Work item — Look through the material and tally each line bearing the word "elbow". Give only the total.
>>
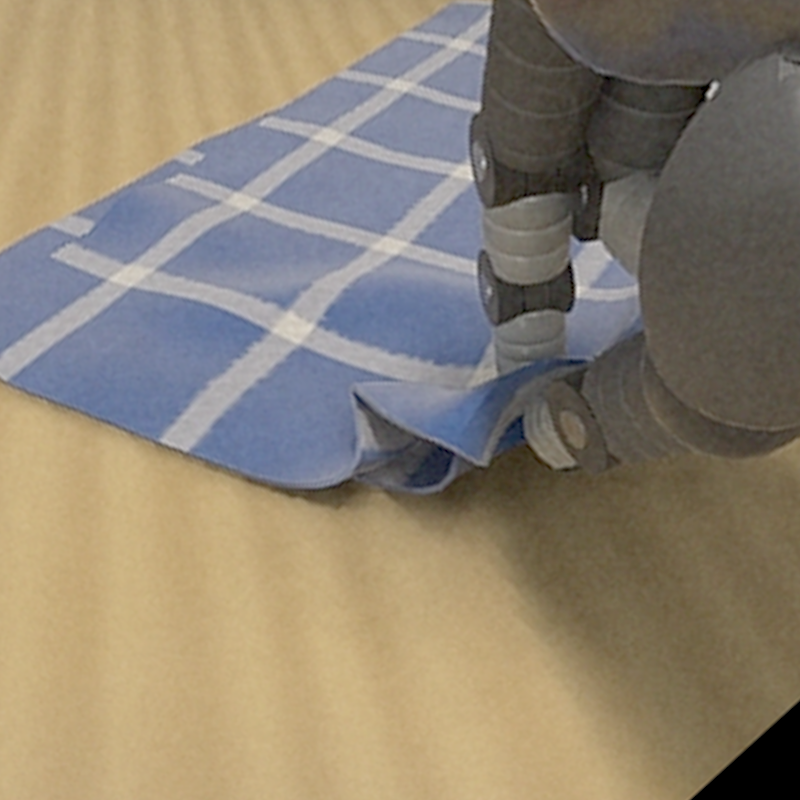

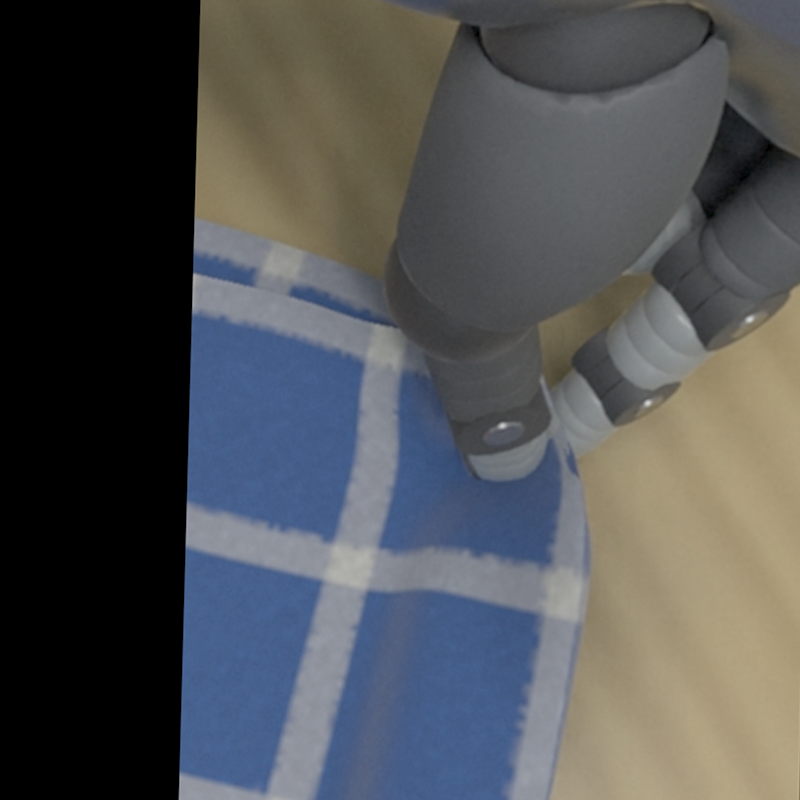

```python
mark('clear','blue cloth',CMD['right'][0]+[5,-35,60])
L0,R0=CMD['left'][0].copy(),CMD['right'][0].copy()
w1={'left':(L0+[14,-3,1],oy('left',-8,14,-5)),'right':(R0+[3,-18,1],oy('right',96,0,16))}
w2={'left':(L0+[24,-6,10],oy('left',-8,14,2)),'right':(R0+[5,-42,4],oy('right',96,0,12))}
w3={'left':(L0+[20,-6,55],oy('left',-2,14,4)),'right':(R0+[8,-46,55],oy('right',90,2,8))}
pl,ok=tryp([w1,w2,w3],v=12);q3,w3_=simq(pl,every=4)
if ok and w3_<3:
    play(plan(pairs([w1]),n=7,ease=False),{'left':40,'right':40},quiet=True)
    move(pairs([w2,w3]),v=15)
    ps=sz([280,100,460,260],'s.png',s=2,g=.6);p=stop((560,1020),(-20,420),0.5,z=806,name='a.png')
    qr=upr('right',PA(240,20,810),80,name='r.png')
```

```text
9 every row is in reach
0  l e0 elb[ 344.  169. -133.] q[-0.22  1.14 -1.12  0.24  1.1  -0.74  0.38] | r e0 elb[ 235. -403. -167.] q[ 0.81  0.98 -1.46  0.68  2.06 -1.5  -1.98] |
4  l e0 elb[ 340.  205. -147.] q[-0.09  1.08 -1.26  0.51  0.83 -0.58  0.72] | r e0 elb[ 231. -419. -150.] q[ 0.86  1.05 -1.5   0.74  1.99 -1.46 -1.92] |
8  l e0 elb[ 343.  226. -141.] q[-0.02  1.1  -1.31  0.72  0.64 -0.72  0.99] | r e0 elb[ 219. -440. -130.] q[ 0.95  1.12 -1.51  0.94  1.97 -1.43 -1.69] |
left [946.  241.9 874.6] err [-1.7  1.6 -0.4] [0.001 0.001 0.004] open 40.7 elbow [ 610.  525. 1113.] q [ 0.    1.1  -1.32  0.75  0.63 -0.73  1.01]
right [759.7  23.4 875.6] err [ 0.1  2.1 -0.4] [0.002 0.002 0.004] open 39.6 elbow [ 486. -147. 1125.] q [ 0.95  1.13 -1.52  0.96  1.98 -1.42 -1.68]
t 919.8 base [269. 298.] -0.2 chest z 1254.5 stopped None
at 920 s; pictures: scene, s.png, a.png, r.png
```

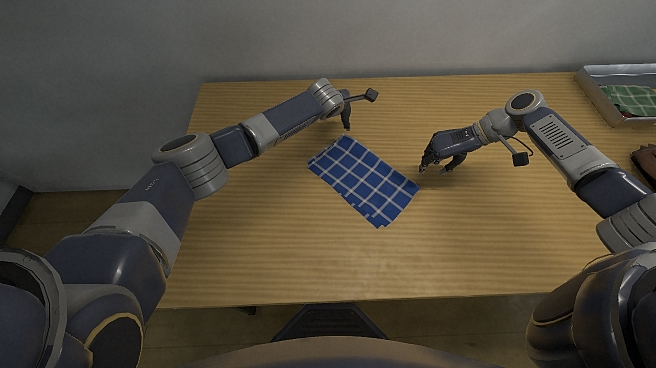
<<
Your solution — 2